[confusedstud]

I just had an exam question that was basically this:

A gas is trapped in the piston which expands isothermally. The initial pressure is 200kPa and the initial volume is 2m^3 and the final pressure is 100kPa. Calculate the work done by the gas.

So my thought process was that this was a reversible expansion scenario since the gas expanded isothermally. So I calculated the final volume which was 4m^3. And from here we need to use the equation work done by gas=-nRTlnVf/Vi however, the question did not specify the temperature and number of moles of gas so I assumed that the temperature was 298K and calculated the number of moles of the gas using n=PV/RT which was (200000Pa)(2m3)/(8.314)(298)=161.44moles. With this I substituted it back into the -nRTlnVf/Vi equation such that -(161.44)(8.314)(298)ln(4/2)=-277258J

However, some of my classmates used the formula -PextΔV where ΔV=2m^3 and Pext was the final pressure 100000Pa. So they got -2x10^6 J.

Which method is the most appropriate? I feel like my concept was correct as they wanted the work done in an expansion. However, I was not given the T or n which i had to assume that the former was 298K. On the other hand, the methods my friends used did not have any variables that weren't specified.

[mjc123]

You can't answer which method is appropriate, as you aren't given enough information. You can't assume the expansion is reversible because it's isothermal; it can be either reversible or irreversible, and you aren't told which (unless there's a part of the question you haven't quoted - "basically this"?).
If it is expanding against a constant external pressure, it is irreversible and the work is -P_extΔV, as your friends used.
If it is reversible, that means the external pressure is always equal to the internal pressure, and the work is the integral of -PdV, so you get your result. You don't need to know n and T; you know nRT = PV = 400 kPa*m³.

[confusedstud]

You can't answer which method is appropriate, as you aren't given enough information. You can't assume the expansion is reversible because it's isothermal; it can be either reversible or irreversible, and you aren't told which (unless there's a part of the question you haven't quoted - "basically this"?).
If it is expanding against a constant external pressure, it is irreversible and the work is -P_extΔV, as your friends used.
If it is reversible, that means the external pressure is always equal to the internal pressure, and the work is the integral of -PdV, so you get your result. You don't need to know n and T; you know nRT = PV = 400 kPa*m³.
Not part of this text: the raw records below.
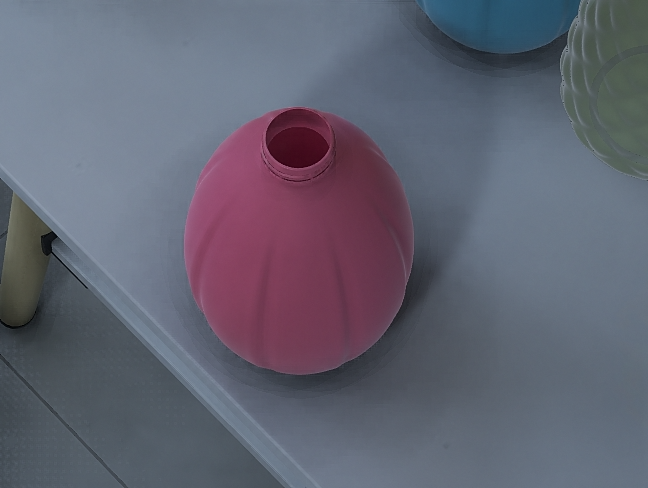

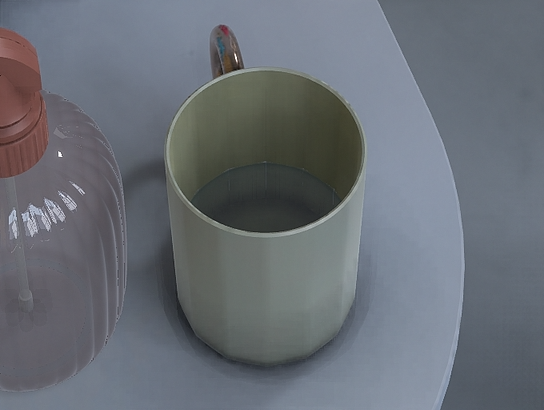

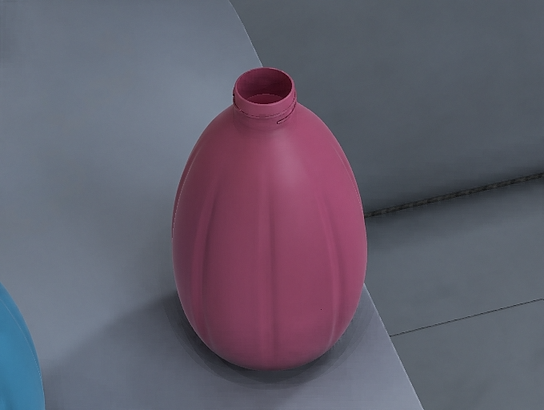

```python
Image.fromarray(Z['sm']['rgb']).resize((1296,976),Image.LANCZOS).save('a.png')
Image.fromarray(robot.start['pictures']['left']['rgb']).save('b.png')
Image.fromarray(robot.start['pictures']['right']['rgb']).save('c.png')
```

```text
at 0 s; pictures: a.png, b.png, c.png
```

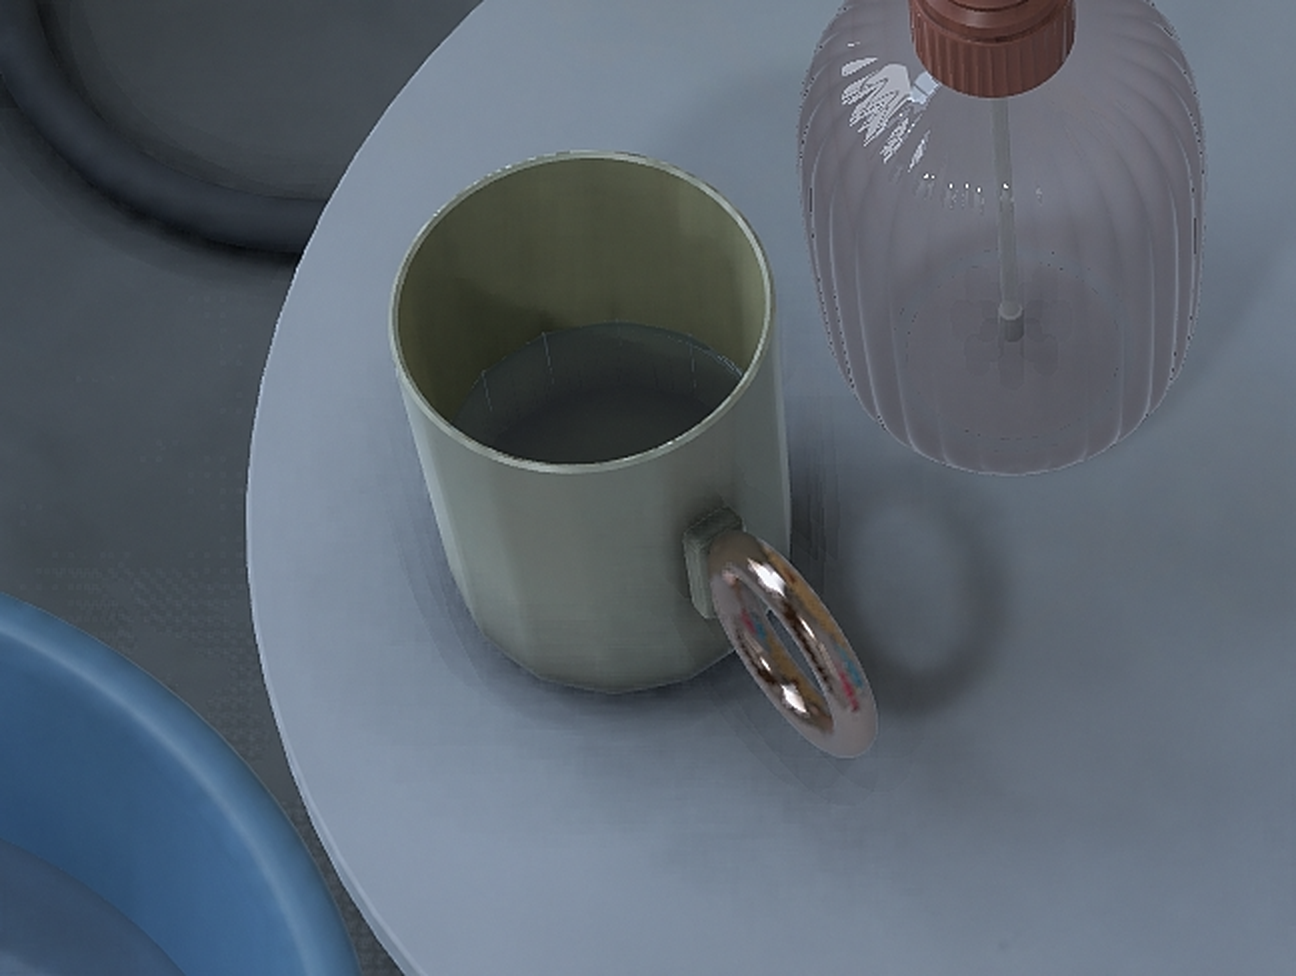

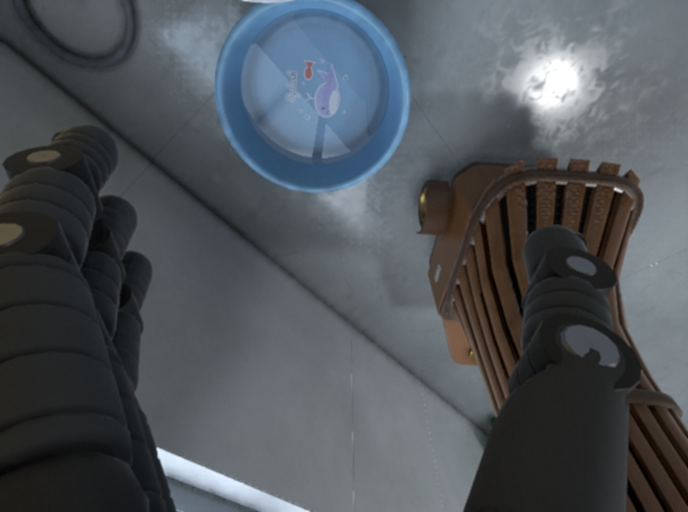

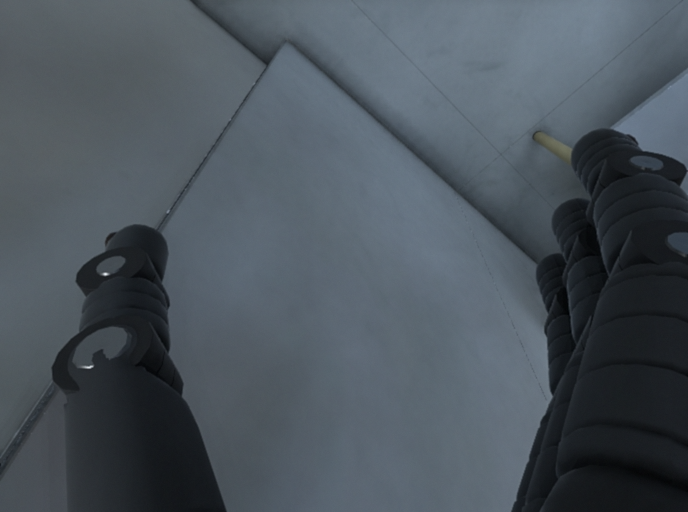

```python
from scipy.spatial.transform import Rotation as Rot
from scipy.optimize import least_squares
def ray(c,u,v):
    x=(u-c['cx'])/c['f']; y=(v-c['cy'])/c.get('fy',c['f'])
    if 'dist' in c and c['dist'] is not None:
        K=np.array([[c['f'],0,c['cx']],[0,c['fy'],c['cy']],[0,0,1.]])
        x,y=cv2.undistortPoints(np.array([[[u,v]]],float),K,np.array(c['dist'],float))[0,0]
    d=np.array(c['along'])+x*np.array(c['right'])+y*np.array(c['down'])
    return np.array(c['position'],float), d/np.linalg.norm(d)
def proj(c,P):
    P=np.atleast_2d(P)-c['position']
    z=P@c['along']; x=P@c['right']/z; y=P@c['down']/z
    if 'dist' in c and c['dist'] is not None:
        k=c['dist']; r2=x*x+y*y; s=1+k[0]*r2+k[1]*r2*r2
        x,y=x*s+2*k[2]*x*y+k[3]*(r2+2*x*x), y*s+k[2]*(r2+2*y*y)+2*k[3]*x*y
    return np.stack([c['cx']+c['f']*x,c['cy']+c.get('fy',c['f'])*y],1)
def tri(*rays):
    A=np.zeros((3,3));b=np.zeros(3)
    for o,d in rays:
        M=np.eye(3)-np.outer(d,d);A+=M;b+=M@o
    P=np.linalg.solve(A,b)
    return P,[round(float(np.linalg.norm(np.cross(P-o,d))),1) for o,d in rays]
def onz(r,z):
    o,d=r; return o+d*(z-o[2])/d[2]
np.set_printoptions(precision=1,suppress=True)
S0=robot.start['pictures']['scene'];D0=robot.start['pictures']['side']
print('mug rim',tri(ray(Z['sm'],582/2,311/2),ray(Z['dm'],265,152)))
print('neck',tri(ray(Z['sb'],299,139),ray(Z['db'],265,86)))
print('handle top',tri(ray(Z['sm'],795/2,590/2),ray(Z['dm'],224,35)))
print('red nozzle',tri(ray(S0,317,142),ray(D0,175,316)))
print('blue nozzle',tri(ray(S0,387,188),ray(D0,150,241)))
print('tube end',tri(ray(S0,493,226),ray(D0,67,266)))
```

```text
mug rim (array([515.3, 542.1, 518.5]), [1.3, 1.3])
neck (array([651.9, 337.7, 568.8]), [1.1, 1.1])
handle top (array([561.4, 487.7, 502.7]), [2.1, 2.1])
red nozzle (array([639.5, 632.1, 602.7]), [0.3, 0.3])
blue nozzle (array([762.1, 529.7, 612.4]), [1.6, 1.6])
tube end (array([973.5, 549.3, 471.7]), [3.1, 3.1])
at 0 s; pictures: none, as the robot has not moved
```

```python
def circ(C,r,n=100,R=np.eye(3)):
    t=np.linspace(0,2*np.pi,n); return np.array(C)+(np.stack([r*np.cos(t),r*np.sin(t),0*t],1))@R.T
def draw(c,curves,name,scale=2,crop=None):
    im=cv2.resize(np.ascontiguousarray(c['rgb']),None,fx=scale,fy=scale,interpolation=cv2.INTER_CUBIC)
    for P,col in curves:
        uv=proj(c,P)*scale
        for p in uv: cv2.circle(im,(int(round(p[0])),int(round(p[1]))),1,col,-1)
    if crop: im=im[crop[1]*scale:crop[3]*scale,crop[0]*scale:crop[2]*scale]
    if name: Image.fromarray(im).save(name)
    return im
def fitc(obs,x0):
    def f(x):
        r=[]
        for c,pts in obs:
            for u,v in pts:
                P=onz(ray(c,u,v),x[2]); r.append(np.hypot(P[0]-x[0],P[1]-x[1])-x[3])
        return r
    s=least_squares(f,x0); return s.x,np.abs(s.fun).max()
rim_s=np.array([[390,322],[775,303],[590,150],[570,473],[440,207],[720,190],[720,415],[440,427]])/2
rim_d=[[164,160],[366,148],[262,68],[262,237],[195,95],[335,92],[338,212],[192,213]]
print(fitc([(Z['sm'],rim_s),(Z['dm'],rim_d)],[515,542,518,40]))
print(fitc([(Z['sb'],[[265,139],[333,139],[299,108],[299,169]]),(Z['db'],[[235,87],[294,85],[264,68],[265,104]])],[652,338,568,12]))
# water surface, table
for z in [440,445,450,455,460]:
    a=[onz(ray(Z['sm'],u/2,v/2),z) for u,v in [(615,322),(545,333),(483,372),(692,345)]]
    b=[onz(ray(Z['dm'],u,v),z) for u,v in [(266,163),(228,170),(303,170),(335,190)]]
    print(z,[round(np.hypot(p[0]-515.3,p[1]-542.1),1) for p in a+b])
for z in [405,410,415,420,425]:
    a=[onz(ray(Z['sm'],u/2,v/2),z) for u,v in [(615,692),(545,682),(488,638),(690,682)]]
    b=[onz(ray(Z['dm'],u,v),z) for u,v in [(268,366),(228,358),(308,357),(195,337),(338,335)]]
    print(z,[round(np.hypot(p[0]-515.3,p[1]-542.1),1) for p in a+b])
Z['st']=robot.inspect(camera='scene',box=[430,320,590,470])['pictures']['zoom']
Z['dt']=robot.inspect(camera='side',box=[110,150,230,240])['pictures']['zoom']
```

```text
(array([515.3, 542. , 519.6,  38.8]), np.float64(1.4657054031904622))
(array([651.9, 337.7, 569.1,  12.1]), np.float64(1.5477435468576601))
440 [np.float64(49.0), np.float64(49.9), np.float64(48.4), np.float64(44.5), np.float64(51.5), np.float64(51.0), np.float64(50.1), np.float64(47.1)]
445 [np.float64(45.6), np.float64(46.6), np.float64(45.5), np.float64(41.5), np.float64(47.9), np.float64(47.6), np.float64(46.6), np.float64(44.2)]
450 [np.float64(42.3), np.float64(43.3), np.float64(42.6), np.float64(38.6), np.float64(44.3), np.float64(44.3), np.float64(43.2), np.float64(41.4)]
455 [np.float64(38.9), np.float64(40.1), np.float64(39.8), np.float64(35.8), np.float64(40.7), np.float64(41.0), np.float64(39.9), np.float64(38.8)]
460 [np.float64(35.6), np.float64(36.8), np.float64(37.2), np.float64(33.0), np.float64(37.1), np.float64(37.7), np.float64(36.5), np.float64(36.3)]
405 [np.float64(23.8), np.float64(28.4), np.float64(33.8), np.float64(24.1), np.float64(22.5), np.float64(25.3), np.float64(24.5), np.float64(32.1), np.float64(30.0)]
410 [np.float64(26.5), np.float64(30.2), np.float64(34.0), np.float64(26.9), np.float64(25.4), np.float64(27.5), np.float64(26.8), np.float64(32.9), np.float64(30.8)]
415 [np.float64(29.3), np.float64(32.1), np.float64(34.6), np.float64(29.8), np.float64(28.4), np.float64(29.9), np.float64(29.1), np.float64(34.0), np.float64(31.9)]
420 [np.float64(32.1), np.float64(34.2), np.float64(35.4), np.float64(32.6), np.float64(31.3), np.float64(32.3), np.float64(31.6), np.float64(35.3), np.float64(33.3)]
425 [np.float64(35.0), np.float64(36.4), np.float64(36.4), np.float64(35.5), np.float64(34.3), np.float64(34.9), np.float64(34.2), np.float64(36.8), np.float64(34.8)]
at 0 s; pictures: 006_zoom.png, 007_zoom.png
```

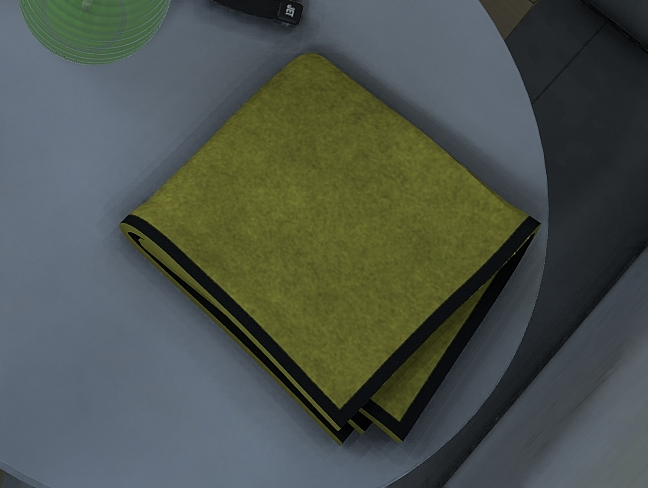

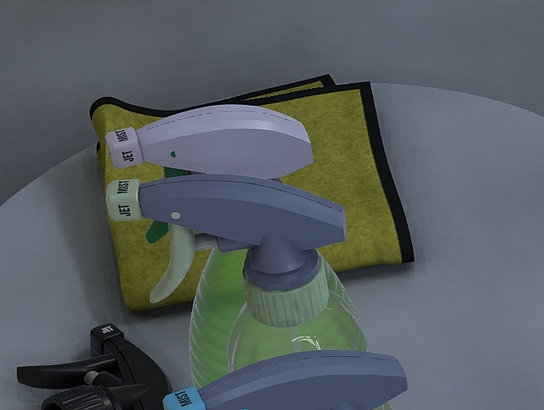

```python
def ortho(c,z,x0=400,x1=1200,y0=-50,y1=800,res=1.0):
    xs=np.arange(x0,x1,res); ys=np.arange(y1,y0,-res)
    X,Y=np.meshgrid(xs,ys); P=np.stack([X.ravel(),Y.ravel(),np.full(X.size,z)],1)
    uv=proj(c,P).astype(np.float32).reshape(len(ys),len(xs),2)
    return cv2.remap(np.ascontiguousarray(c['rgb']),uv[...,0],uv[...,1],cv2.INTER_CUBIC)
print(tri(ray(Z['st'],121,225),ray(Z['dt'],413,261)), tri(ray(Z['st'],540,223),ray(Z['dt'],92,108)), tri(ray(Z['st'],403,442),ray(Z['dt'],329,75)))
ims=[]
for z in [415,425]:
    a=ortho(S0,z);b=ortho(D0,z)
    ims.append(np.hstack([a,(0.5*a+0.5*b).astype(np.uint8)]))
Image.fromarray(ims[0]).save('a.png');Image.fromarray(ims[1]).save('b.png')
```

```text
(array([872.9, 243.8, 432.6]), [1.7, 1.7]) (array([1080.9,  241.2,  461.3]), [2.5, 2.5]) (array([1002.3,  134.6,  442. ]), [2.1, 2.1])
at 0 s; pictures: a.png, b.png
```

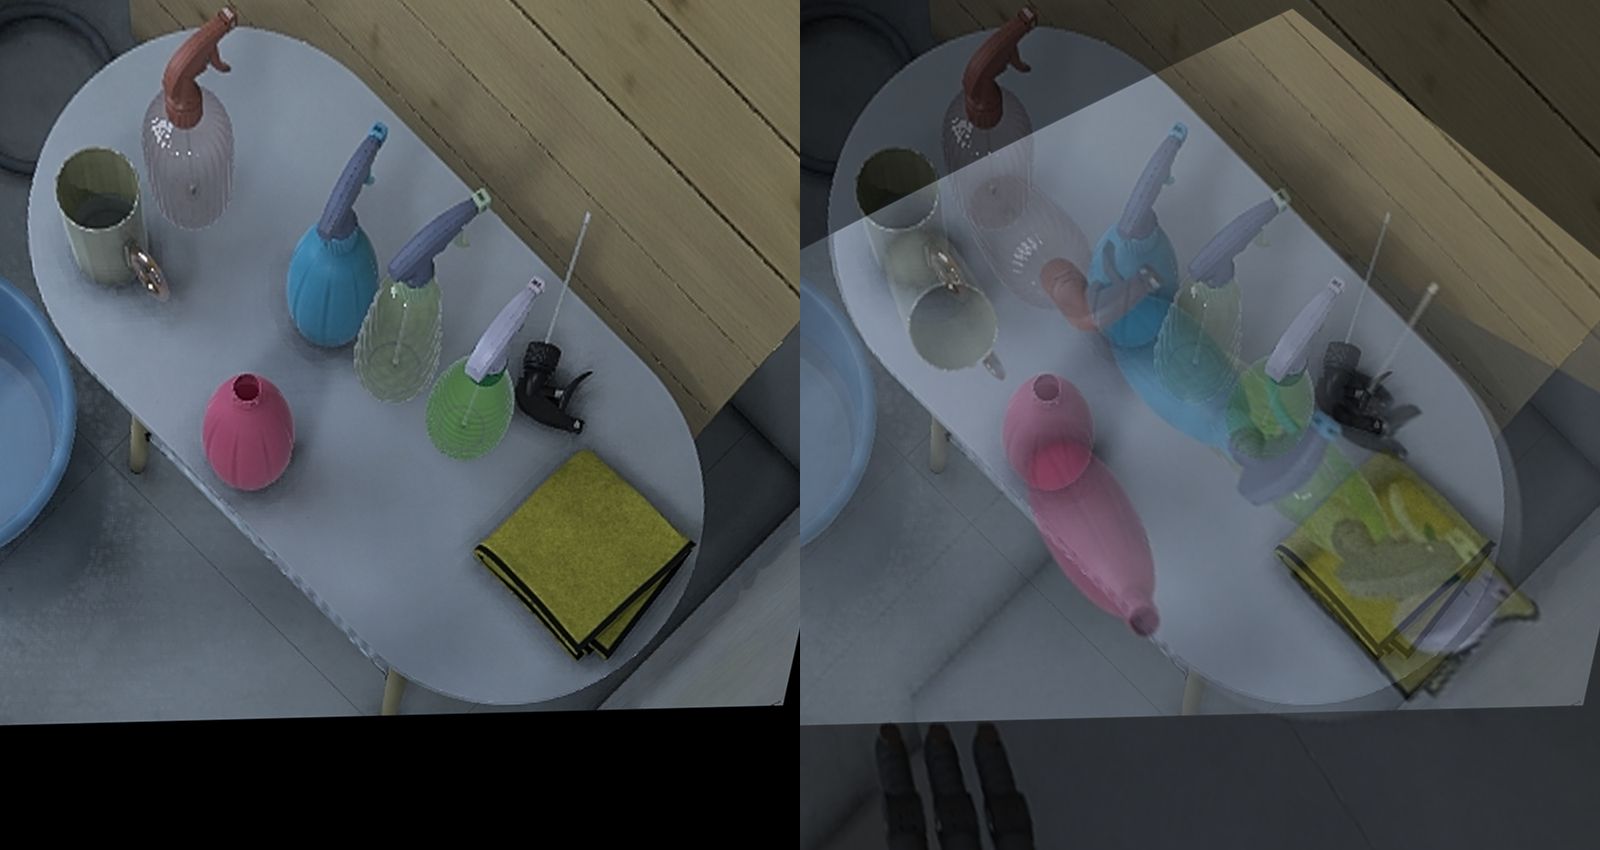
Oh right i just saw this link http://opencourseware.kfupm.edu.sa/colleges/cs/phys/phys102/files%5C4-_Summaries_Thermody102.PDF that say that nRTlnVf/Vi=P1V1lnVf/Vi = P2V2lnVf/Vi which makes so much sense right now.

But would it be correct to say that the pressure to use in the -PextΔV would be 100kPa?

[mjc123]

If you're told so, or if you assume that the "final" pressure is where it stops expanding because external and internal pressure are equal, but you're not told that. Apparently. Did the question give any extra information besides what you've quoted?

[confusedstud]

If you're told so, or if you assume that the "final" pressure is where it stops expanding because external and internal pressure are equal, but you're not told that. Apparently. Did the question give any extra information besides what you've quoted?

Hmm I cannot really remember because this was from an exam paper i just took. But those were the main parts. They didn't specify if the internal and external pressures remained the same or not. I used the nRTlnVf/Vi equation because I saw that they mentioned 'isothermal expansion' which seemed like a maximum work question to me.